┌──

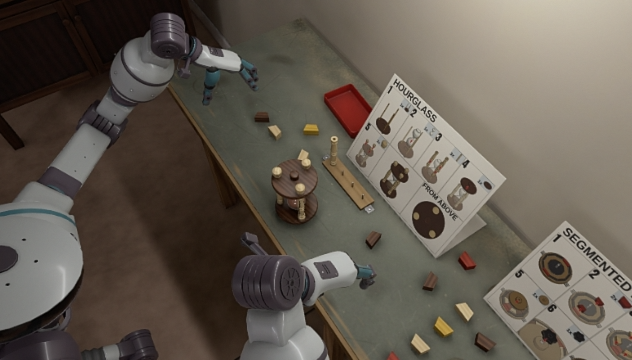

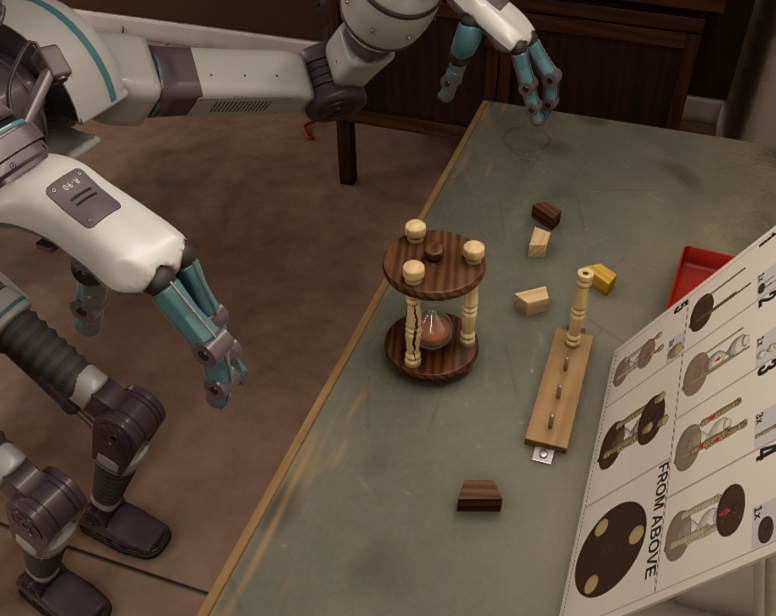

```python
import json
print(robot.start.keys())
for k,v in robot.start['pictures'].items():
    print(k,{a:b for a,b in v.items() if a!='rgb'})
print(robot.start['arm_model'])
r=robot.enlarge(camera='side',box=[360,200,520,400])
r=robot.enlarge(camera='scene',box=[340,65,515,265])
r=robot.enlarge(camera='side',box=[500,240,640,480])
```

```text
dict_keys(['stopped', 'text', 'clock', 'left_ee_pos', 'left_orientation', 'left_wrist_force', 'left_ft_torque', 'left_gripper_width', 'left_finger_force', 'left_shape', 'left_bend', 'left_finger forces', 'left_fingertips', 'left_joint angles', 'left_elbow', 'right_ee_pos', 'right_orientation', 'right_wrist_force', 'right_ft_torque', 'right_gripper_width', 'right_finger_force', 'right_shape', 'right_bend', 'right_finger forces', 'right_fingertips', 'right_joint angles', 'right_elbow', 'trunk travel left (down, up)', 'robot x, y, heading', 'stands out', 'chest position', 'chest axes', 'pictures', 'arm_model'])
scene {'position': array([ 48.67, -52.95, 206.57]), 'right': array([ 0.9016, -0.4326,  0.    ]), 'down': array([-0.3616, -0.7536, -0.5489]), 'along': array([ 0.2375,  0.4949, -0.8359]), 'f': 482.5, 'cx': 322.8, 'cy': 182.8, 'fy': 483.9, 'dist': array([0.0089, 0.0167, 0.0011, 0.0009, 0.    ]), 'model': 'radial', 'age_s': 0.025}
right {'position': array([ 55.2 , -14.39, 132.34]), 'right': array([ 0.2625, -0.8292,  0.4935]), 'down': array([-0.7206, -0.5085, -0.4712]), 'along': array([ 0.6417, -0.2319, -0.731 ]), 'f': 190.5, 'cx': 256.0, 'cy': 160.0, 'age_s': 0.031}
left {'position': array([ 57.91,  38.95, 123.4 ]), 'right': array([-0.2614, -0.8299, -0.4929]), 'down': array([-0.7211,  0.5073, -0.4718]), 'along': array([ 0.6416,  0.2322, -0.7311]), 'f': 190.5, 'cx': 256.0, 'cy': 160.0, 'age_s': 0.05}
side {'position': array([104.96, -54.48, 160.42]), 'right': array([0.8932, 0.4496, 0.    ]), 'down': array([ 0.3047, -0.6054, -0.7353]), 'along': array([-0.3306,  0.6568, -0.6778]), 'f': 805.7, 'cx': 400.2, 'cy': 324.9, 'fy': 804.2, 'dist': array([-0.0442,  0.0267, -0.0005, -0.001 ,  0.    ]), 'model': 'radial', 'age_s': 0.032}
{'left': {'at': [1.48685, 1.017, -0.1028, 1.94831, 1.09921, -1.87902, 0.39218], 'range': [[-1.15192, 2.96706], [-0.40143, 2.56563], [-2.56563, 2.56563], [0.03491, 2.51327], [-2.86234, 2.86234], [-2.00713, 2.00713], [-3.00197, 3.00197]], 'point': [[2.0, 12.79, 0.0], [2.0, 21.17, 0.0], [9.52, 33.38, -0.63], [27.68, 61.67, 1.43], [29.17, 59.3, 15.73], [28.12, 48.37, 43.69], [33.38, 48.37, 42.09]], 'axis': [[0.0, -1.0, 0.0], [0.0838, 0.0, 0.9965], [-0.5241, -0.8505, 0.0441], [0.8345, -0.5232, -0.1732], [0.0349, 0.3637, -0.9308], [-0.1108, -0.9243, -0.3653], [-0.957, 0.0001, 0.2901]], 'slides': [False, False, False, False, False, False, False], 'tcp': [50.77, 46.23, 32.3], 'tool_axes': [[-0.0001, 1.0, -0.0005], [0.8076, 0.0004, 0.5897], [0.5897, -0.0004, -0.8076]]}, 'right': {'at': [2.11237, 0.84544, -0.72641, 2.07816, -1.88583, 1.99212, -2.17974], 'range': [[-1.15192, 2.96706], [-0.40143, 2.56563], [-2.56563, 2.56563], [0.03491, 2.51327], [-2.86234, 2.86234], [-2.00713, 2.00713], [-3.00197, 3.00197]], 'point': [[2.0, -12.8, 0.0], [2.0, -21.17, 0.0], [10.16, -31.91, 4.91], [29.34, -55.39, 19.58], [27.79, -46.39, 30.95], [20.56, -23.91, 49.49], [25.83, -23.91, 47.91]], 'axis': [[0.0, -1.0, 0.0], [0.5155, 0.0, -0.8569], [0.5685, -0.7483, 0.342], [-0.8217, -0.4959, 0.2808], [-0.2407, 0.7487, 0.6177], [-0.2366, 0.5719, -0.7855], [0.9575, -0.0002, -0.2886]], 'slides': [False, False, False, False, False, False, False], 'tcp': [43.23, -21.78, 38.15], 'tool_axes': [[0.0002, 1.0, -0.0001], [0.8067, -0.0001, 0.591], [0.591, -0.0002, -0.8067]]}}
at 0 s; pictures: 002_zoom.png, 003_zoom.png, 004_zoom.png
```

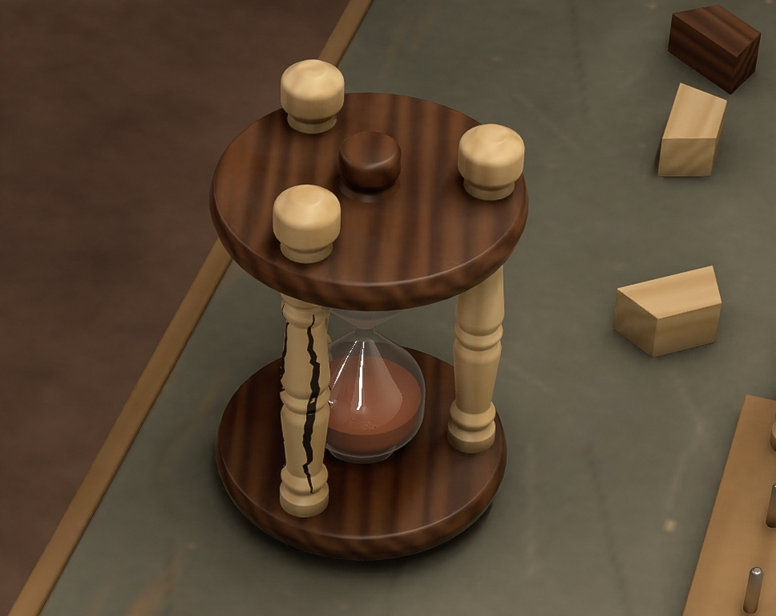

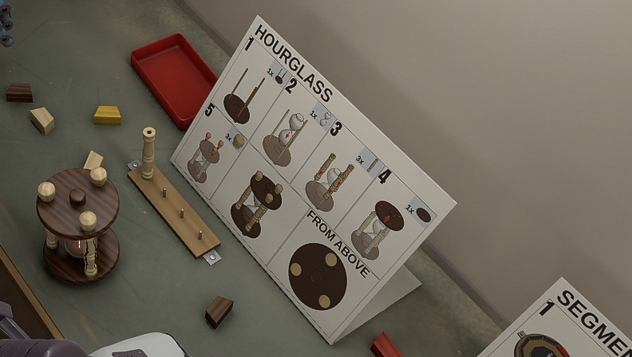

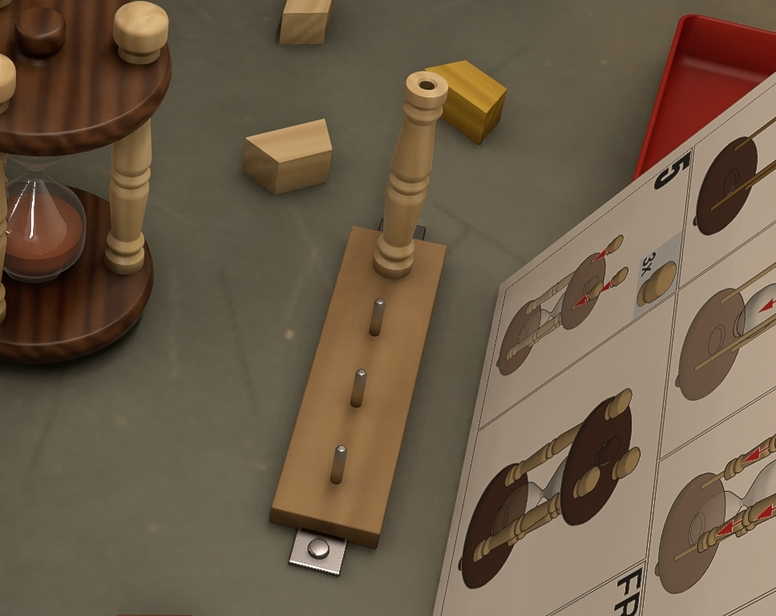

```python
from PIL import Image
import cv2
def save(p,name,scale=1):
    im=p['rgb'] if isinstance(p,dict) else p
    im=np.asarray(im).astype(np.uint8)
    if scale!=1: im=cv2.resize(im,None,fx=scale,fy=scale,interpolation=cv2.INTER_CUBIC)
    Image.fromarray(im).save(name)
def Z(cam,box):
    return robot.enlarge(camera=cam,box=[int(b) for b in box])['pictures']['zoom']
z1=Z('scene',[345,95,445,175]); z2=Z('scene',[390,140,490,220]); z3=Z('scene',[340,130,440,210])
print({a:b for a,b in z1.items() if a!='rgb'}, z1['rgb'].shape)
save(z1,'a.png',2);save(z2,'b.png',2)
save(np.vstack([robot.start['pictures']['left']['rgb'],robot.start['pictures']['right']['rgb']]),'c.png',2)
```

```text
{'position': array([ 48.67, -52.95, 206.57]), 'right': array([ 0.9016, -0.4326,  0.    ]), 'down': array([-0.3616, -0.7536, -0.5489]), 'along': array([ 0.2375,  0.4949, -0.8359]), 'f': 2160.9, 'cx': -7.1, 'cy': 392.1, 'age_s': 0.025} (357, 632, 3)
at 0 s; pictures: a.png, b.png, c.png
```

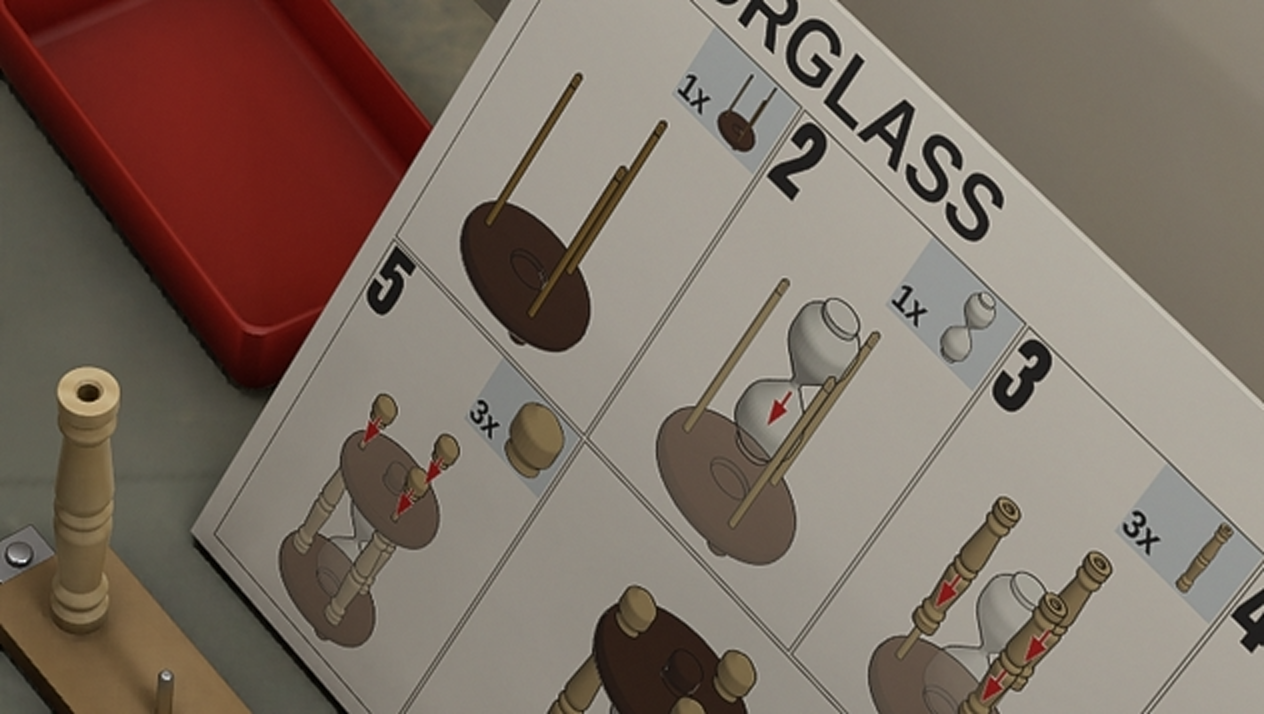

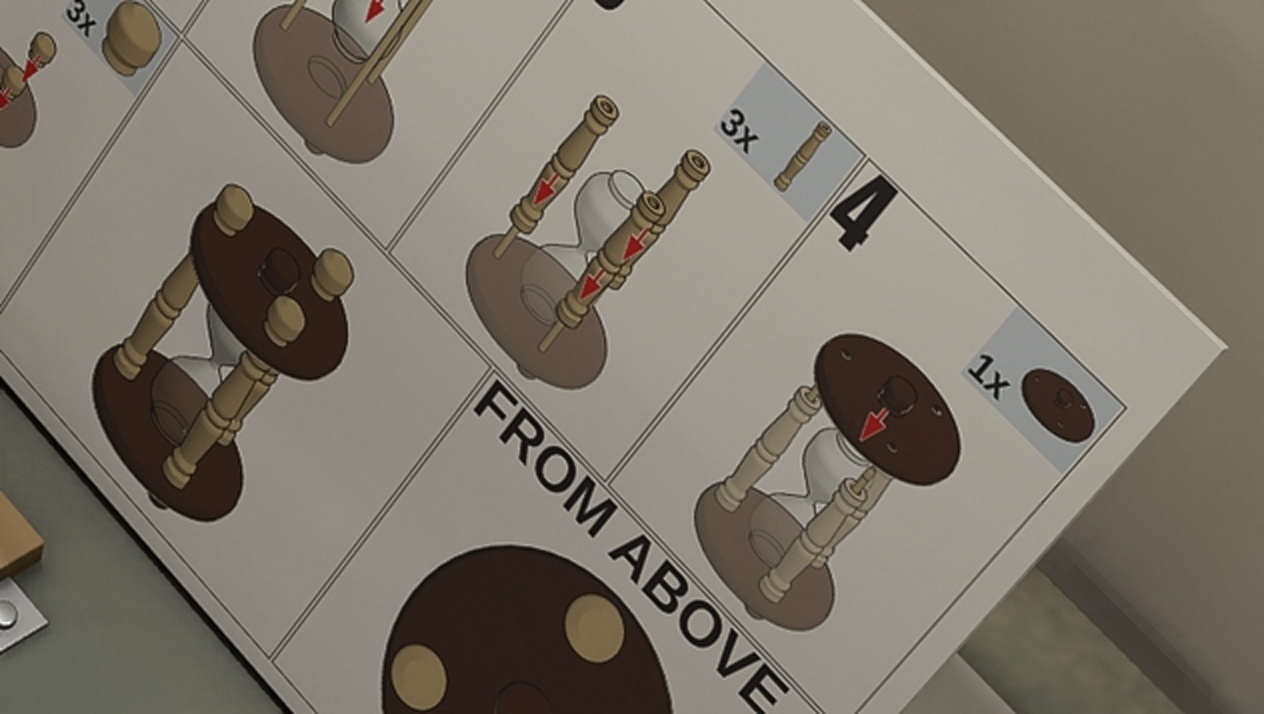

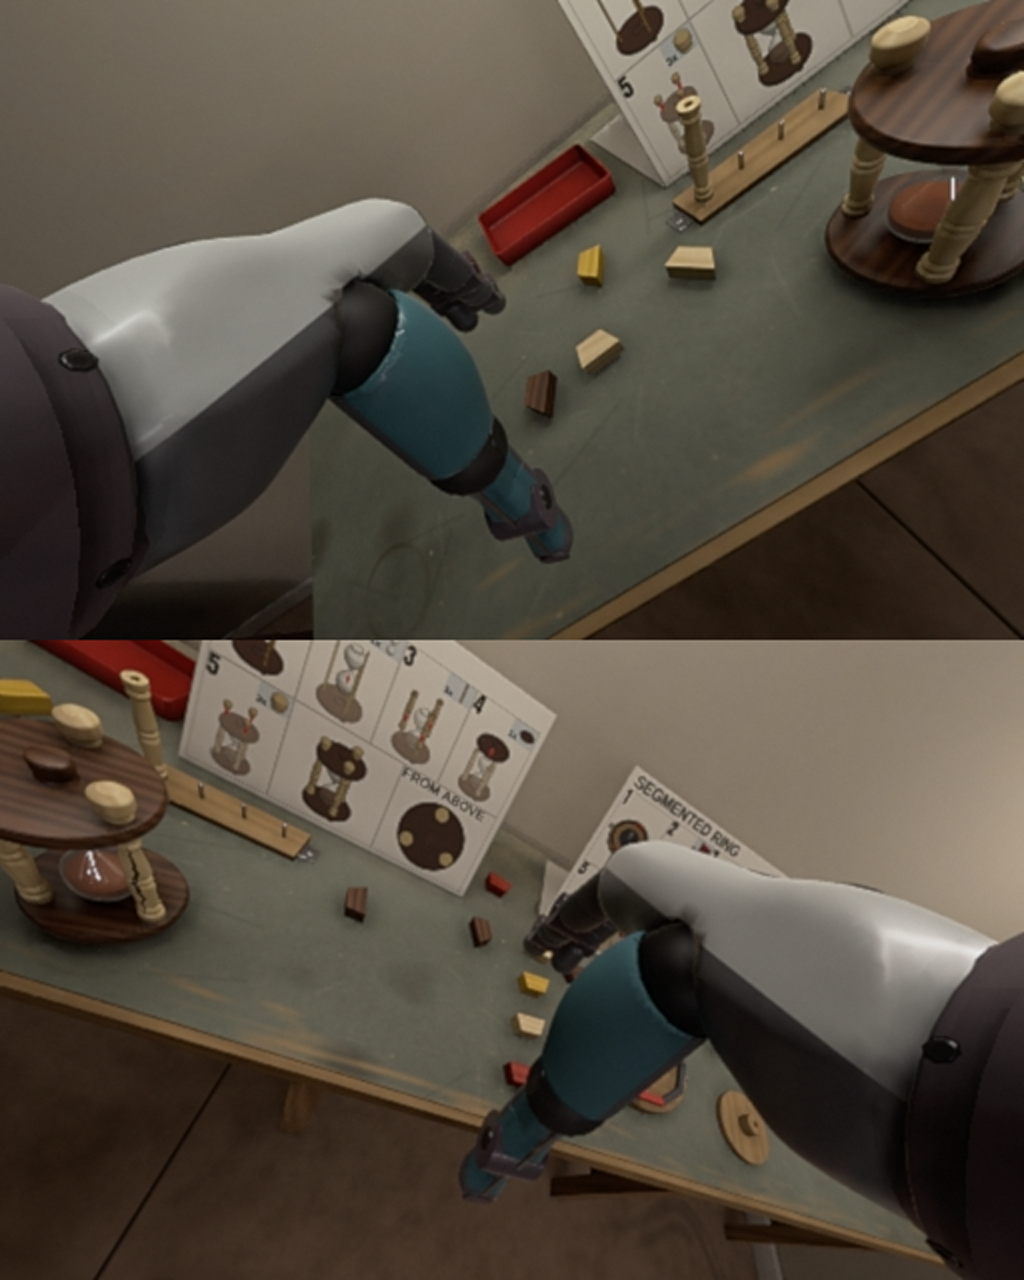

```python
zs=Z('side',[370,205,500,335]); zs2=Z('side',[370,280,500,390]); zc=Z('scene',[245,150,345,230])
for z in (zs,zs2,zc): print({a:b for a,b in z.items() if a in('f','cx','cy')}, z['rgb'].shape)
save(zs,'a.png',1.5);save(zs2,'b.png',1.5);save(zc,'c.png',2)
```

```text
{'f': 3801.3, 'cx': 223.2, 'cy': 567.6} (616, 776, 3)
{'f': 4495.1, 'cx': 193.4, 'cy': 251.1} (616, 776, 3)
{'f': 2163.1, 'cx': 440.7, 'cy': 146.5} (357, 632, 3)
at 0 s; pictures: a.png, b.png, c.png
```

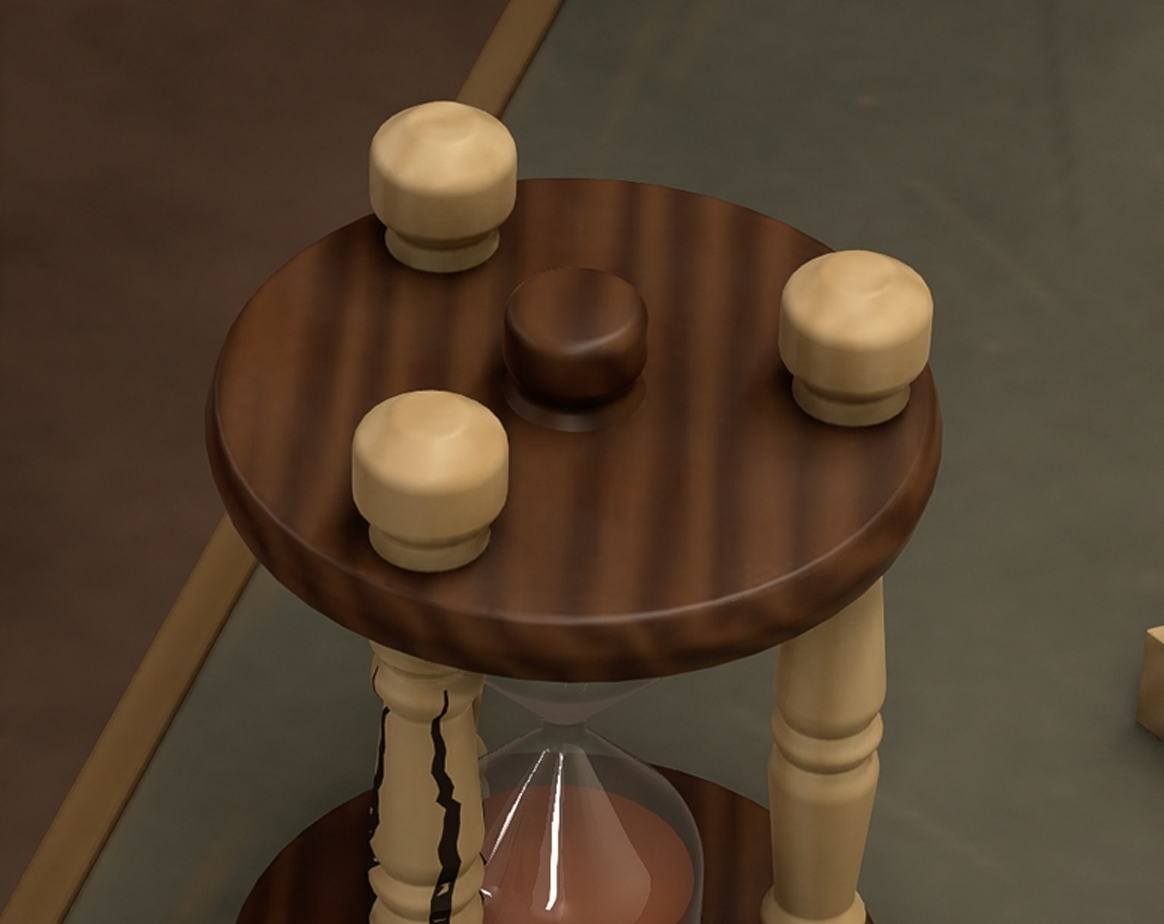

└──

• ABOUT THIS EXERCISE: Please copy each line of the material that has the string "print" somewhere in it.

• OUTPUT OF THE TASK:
print(robot.start.keys())
    print(k,{a:b for a,b in v.items() if a!='rgb'})
print(robot.start['arm_model'])
print({a:b for a,b in z1.items() if a!='rgb'}, z1['rgb'].shape)
for z in (zs,zs2,zc): print({a:b for a,b in z.items() if a in('f','cx','cy')}, z['rgb'].shape)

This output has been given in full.